Bring back six periods
Tue, 06/26/2007
It was a mission that was doomed from the very beginning.
The Four-Period Day Steering Committee was formulated in such a way that there was no hope of any real compromise. "The process was dysfunctional...we were doomed from the beginning, although parents did come to the table with open minds ready to work and tried very hard," said Nancy Swenson, a parent committee member.
It was parents who wanted to dump four periods, versus staff, teachers and a few parents who wanted the status quo. A district staff member, not an unbiased "third party" who could steer negotiations toward a realistic consensus decision, led the committee. As noted in the Page One story by Rebekah Schilperoort, the committee was comprised of just five parents and 12 school district staff.
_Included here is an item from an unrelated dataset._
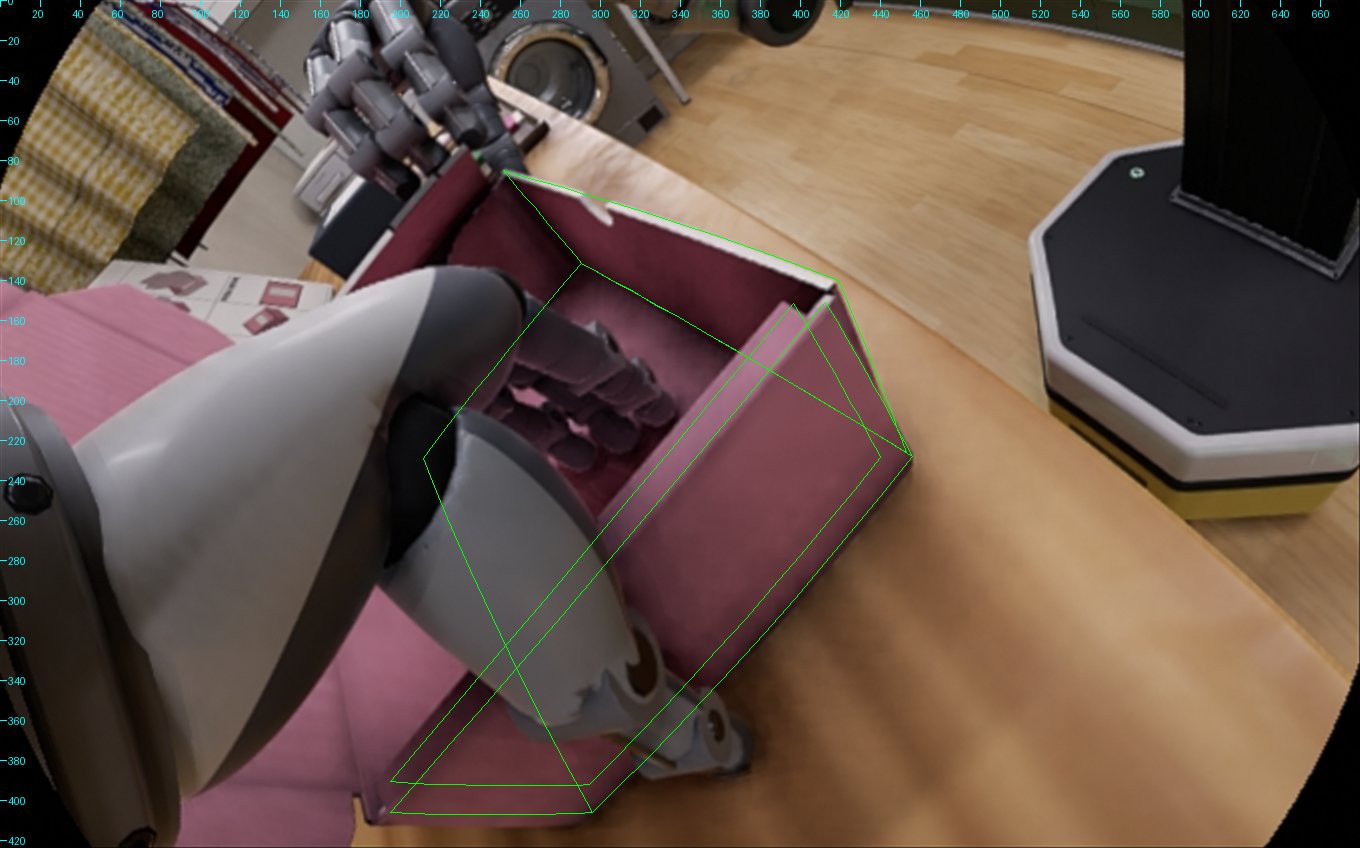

The committee met just twice a month for an hour and one-half, hardly time for all of the people to get on the same page and then consider alternatives.
Since we wrote that parents should make the decision for their offspring and that it appeared to us that the four-period day was not the best way to educate students, we have been deluged with letters to the editor on both sides. Our editorial opened a more public dialogue on an important issue.
However, letters in favor of keeping the four-period model were edging toward stridency, maintaining that "a small group of parents" were the ones advocating a return to the standard six-period model used in all the other high schools in the Seattle district. One letter went so far as to suggest that if the parents didn't like the current system, they could take their children elsewhere.
Parents advocating a change made points that suggested the longer class times were not really helping their kids pass the Washington Assessment of Student Learning tests, that scores at West Seattle High School were below those of other high schools. They noted that a year or more often separated math classes, so that students forgot the earlier math they learned. They also said the longer classes limited the number of electives, courses often demanded by college admission requirements.
The committee was not a discussion ground, but an adversarial process in which neither side wanted to give ground.
We had hoped that there could be a consensus whereby some classes could be in the long class time format while others would be in the shorter format. Nothing happened.
It seems obvious to us that the district simply tossed the dispute into a ring and walked away. It did not propose a variety of models. It just handed a contentious issue to a committee biased for and against the four-period process and went back to their offices in Sodo.
We did learn that the district's chief academic officer will make the decision. OK. When? We are told "sometime this summer."
Not a lot of urgency here. Maybe the district hopes the whole thing will never die, but will just fade away. It won't but the long time lag until a final resolution is made only adds to the frustration of those on both sides.
We sincerely urge Carla Santorno, the chief academic officer, to speed up her decision so as to clear the air. We hope the decision is that the four-period day is scrapped and that a version of the more traditional six-period schedule be adopted.
Then, if staff at West Seattle High does not like that decision, they can have time to take their own advice and go find a school district that does it their way.